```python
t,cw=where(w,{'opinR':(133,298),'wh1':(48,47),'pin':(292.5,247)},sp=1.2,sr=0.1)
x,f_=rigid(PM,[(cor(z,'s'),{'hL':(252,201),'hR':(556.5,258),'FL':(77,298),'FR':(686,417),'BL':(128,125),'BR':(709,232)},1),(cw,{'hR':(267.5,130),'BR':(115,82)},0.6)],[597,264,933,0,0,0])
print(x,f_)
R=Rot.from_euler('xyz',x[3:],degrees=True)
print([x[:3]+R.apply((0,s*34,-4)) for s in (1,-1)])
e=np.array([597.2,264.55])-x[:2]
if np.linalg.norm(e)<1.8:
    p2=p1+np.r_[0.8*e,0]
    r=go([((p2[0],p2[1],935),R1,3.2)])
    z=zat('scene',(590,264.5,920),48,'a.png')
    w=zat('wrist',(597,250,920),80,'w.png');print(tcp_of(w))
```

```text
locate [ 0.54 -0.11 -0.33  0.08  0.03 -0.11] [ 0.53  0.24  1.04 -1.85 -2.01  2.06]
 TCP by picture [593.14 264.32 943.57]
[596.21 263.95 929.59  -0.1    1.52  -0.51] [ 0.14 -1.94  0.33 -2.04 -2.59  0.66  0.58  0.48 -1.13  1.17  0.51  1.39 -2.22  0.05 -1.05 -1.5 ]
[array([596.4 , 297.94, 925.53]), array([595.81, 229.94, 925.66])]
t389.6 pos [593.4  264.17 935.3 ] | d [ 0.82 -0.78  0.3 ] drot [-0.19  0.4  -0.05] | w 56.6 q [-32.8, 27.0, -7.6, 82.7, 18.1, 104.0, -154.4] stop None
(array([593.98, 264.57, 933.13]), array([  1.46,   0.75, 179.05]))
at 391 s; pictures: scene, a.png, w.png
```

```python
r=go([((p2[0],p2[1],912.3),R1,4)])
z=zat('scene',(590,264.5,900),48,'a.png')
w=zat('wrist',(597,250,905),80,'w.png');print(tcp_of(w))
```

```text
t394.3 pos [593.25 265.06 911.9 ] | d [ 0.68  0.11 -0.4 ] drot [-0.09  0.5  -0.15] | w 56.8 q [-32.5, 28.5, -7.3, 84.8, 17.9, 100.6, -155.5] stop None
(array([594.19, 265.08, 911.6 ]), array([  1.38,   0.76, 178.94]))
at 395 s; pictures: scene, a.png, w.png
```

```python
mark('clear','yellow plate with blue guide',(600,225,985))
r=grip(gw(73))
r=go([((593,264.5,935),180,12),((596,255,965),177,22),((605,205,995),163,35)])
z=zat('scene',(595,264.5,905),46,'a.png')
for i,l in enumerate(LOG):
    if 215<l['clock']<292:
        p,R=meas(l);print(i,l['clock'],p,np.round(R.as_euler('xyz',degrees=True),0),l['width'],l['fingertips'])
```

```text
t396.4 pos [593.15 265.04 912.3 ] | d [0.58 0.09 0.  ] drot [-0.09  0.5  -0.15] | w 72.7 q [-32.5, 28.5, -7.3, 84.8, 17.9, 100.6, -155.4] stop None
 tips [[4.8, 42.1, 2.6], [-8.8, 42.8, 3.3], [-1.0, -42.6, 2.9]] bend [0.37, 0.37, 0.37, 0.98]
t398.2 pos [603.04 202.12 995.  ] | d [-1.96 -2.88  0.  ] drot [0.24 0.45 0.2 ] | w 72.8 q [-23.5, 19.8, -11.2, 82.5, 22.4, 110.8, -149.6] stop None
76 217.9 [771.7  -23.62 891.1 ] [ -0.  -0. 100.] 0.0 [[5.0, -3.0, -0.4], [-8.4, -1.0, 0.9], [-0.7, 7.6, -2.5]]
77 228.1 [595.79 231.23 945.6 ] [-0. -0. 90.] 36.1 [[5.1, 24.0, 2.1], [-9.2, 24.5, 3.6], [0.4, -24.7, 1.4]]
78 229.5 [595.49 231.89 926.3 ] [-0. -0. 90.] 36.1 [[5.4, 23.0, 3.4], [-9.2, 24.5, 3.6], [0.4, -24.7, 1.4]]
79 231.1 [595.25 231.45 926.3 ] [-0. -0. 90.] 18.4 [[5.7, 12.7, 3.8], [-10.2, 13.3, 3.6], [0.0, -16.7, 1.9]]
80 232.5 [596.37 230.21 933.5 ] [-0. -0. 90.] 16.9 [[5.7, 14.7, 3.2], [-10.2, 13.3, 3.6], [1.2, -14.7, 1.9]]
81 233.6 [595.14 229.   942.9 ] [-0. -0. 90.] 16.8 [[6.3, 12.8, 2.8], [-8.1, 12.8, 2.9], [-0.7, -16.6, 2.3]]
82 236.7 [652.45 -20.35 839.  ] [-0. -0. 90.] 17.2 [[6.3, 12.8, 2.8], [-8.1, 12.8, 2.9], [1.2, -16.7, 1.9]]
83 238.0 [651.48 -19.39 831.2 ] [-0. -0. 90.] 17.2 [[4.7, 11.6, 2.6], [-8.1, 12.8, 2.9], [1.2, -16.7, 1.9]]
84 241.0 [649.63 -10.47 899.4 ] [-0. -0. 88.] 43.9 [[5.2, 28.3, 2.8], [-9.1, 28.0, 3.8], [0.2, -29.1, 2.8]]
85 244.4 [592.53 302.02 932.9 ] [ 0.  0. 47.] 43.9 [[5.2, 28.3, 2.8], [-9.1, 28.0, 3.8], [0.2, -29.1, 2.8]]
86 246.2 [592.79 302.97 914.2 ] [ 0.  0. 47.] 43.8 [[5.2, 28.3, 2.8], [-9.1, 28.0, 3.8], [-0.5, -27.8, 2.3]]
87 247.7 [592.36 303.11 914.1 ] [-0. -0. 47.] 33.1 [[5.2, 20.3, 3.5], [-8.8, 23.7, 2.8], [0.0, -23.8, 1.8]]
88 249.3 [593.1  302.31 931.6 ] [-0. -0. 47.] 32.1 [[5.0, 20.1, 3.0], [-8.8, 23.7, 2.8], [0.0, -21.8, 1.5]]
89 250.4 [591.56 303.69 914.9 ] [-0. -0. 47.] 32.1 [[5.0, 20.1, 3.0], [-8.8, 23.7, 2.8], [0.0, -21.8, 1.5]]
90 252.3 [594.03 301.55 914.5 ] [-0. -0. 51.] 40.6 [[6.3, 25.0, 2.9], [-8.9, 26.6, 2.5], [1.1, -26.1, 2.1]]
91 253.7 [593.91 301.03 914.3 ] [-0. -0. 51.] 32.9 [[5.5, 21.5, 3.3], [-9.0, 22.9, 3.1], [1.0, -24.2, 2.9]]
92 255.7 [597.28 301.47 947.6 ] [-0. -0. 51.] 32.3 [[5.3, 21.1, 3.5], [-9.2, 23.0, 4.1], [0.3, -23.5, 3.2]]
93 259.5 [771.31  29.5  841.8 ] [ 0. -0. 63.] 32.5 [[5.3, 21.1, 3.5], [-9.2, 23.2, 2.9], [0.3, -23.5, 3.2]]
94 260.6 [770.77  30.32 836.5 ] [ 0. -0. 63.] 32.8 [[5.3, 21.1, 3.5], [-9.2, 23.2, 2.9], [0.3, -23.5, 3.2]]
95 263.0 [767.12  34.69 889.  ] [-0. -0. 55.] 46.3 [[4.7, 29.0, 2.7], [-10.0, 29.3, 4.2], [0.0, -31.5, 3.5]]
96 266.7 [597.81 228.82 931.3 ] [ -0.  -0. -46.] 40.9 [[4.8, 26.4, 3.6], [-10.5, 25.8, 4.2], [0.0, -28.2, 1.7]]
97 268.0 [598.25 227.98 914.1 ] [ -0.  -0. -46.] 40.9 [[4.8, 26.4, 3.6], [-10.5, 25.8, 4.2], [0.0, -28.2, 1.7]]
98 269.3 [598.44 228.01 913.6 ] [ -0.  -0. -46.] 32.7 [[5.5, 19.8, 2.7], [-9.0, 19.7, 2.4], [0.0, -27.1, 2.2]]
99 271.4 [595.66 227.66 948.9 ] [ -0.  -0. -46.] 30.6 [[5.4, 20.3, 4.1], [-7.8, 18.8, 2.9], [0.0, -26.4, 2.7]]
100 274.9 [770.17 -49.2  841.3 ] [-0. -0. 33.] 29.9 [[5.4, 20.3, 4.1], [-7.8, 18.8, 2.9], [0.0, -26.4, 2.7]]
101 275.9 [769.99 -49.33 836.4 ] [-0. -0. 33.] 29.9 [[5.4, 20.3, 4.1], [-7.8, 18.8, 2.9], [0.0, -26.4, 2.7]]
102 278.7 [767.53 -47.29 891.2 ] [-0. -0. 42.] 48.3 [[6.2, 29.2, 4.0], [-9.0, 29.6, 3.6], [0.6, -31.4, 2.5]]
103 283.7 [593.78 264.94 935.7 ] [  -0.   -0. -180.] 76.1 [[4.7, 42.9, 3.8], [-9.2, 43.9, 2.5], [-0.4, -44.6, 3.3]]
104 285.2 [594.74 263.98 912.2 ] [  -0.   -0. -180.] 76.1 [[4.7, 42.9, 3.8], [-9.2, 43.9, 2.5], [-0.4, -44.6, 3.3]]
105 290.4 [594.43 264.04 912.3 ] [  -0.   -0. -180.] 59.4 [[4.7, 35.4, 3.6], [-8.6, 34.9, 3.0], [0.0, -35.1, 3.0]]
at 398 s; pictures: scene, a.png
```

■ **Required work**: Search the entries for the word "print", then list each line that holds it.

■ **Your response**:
print(x,f_)
print([x[:3]+R.apply((0,s*34,-4)) for s in (1,-1)])
    w=zat('wrist',(597,250,920),80,'w.png');print(tcp_of(w))
w=zat('wrist',(597,250,905),80,'w.png');print(tcp_of(w))
        p,R=meas(l);print(i,l['clock'],p,np.round(R.as_euler('xyz',degrees=True),0),l['width'],l['fingertips'])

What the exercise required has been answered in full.